Running DHCP in Kubernetes

My continuing venture in to Kubernetes led me to wanting to run DHCP inside of it.

My continuing venture in to Kubernetes led me to wanting to run DHCP inside of it.

Installing DHCP inside of a Docker container is simple. I chose to use Alpine as my base image because it is small and lightweight.

Here is my simple Dockerfile:

FROM alpine:3.14.2

RUN apk add --no-cache dhcp
VOLUME /etc/bind

CMD ["dhcpd", "-4", "-d", "-cf", "/etc/dhcp/dhcpd.conf"]

The breakdown of the arguments is this

  • -4 means run as an IPv4 DHCP server
  • -d is for Debug, or what we use it for, run in the foreground
  • -cf is for the config file.

Build that image and push it up to your registry.
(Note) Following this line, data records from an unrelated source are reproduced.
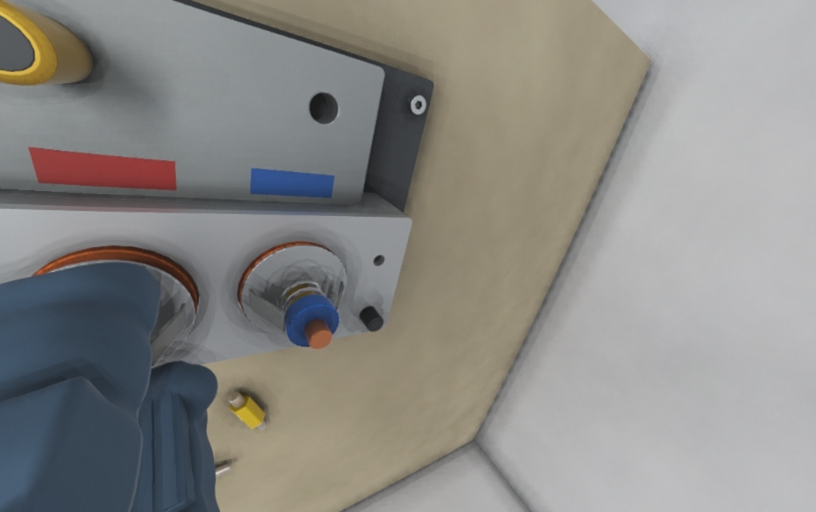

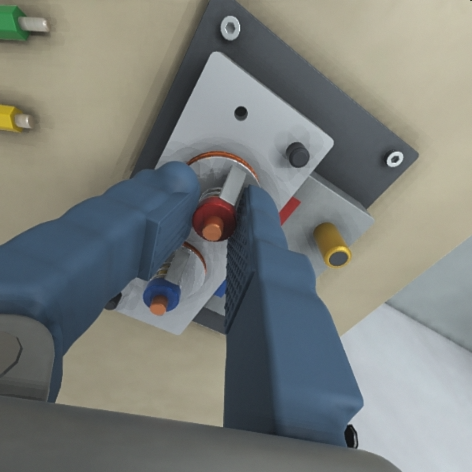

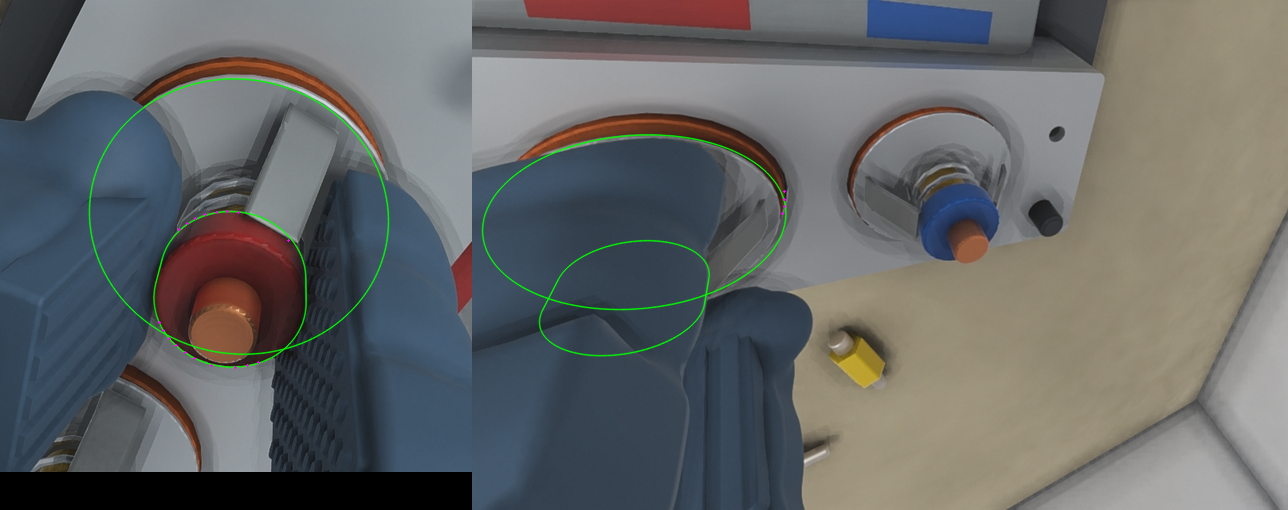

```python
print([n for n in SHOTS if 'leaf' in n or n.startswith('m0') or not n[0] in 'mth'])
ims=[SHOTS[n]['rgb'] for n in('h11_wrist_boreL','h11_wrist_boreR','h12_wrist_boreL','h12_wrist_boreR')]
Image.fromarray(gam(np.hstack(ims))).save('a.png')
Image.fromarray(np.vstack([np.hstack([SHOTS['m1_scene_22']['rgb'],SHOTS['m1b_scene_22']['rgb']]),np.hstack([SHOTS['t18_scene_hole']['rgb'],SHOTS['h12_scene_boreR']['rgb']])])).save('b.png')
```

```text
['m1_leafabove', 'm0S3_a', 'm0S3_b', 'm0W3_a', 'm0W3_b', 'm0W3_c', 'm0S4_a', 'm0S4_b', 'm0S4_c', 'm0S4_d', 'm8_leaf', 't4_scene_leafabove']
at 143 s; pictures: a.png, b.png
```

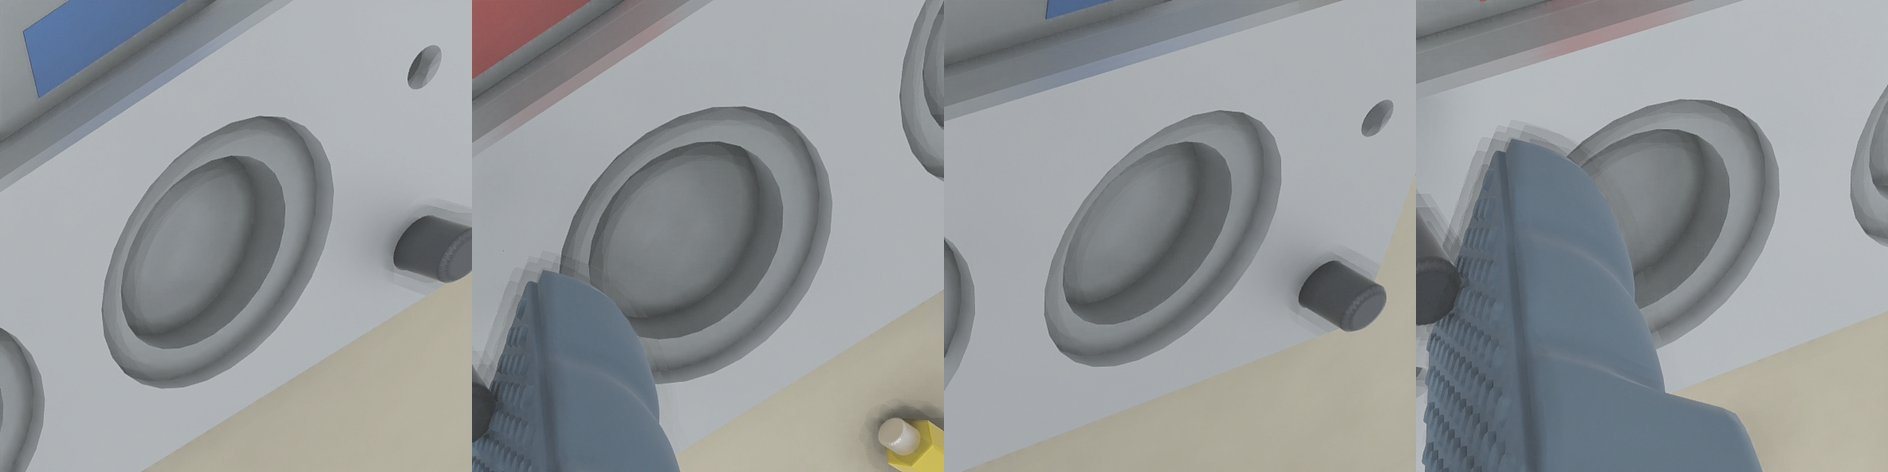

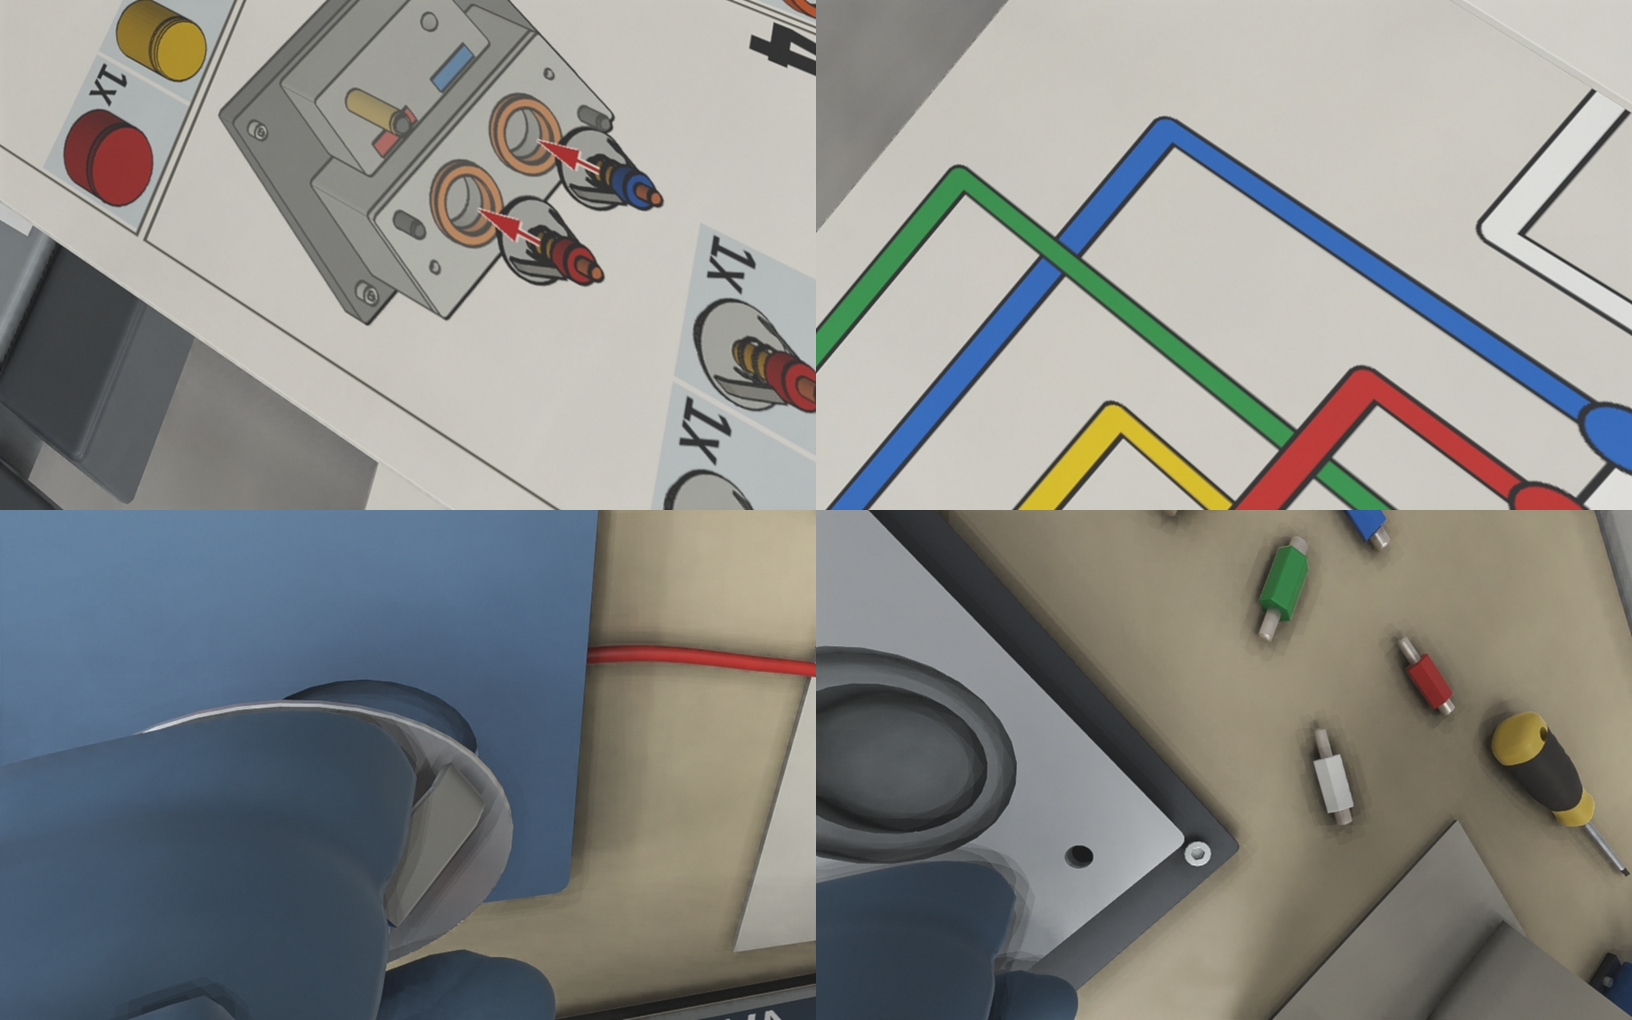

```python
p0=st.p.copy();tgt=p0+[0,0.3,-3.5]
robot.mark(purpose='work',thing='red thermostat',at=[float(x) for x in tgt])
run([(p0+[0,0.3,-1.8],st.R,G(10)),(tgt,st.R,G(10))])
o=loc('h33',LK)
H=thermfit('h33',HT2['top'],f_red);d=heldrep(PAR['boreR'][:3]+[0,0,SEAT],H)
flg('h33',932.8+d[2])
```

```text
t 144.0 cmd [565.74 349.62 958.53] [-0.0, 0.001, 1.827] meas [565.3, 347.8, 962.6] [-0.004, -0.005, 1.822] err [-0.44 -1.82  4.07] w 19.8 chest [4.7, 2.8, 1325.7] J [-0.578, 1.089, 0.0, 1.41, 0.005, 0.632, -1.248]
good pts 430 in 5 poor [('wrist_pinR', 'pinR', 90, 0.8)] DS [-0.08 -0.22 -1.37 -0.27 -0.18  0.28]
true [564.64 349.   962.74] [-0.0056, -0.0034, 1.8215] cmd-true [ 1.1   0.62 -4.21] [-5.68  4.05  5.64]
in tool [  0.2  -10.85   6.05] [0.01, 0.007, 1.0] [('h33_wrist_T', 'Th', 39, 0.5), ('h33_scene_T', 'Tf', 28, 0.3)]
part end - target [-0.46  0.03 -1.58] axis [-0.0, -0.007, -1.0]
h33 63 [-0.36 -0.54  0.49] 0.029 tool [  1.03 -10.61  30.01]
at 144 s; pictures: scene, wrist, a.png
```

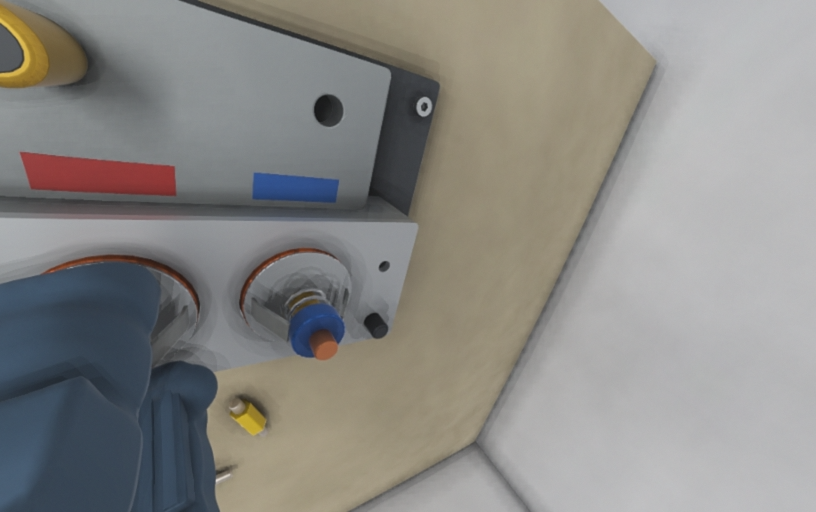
For K8s, there will be 3 manifests needed to deploy it. The deployment for the pod, a persistent volume claim for the DHCP leases and the secret containing the dhcpd.conf file. The reason we do a secret for the dhcpd.conf file is because you store the ddns update key in there. If you don't need it then you could modify it to be a config map.

The key part in the deployment is to run on the hostNetwork. That way the pod can directly access the network card and respond to DHCP requests. You also need to expose UDP port 67 and have a volume for the leases so it can persist those across pod restarts.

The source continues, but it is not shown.